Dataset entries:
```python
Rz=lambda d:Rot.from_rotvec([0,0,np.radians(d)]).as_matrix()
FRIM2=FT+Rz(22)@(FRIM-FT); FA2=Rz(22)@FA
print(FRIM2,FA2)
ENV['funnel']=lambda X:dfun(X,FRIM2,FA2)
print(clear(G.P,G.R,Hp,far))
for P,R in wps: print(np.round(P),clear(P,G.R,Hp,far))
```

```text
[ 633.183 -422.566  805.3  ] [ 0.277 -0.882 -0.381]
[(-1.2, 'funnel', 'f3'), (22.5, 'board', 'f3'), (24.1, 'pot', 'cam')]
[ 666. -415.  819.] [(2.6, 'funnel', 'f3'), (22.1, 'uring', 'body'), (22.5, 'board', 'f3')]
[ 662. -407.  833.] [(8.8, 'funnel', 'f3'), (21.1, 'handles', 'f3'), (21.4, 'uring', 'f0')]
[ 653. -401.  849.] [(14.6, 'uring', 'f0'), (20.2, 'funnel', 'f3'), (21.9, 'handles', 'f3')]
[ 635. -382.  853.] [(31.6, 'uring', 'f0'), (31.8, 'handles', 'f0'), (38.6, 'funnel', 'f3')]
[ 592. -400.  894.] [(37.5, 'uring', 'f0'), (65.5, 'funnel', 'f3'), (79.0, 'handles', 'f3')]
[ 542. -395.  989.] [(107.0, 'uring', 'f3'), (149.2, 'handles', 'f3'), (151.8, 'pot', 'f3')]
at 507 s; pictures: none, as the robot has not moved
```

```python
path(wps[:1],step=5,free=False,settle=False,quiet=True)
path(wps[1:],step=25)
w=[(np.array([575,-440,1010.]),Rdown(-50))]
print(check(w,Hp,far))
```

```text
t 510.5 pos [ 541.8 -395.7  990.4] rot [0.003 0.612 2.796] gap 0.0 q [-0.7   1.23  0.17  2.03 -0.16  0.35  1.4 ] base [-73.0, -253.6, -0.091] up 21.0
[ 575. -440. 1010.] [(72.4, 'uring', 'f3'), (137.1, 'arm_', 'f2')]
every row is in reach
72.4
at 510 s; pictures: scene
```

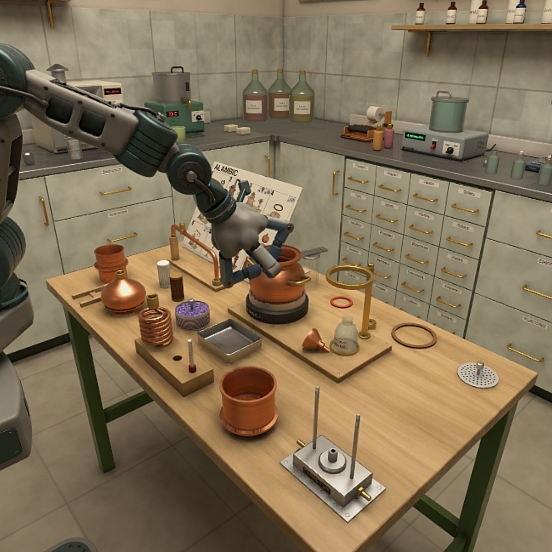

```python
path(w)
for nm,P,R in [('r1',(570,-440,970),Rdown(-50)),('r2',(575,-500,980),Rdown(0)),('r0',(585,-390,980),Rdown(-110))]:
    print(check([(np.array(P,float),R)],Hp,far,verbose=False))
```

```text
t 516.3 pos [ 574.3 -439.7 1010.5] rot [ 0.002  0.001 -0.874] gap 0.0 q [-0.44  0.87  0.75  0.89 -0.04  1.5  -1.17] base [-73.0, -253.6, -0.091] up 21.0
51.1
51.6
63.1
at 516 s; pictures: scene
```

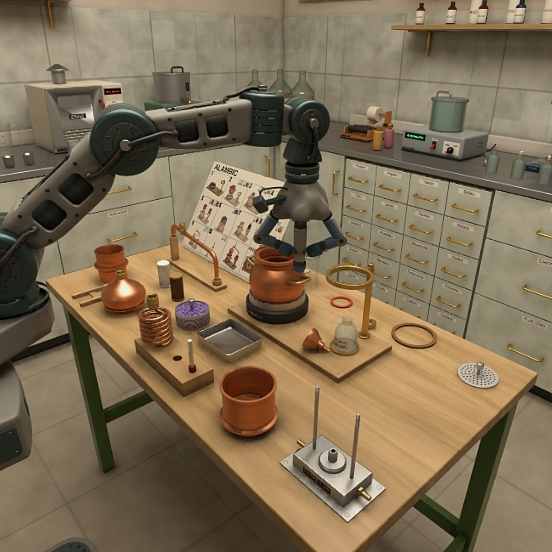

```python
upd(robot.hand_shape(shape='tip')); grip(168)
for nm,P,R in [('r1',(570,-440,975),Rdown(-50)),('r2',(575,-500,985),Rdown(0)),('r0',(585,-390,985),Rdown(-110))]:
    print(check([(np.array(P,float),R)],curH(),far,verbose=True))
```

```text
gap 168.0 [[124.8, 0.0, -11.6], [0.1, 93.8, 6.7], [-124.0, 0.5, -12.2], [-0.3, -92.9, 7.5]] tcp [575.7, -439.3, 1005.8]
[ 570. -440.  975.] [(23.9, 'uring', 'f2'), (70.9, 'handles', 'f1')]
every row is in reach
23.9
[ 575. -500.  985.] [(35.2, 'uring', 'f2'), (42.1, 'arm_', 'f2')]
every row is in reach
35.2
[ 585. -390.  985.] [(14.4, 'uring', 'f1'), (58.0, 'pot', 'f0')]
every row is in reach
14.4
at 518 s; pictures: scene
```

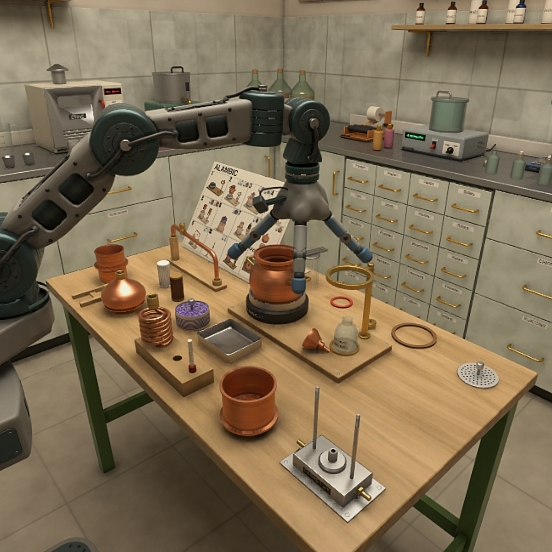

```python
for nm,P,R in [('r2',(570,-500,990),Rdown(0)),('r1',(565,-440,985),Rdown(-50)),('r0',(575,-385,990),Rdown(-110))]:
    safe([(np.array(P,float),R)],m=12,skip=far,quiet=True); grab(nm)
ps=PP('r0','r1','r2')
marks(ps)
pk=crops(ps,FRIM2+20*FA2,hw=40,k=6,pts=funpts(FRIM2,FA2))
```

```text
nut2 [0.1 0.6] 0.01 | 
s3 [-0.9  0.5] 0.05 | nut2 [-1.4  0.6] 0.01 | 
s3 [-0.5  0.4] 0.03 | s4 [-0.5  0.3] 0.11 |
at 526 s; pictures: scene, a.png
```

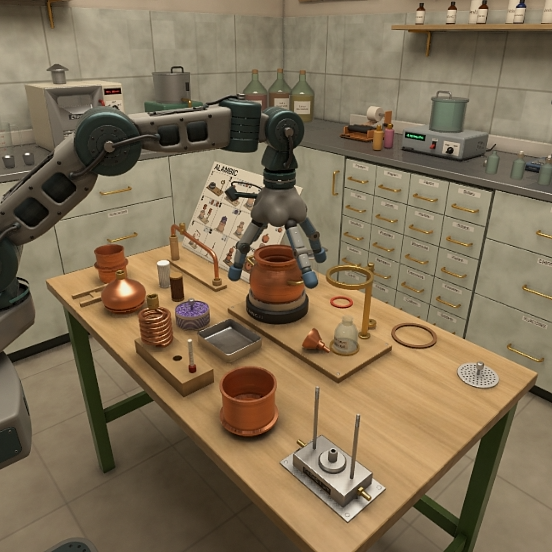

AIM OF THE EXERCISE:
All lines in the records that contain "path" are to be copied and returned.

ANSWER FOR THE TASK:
path(wps[:1],step=5,free=False,settle=False,quiet=True)
path(wps[1:],step=25)
path(w)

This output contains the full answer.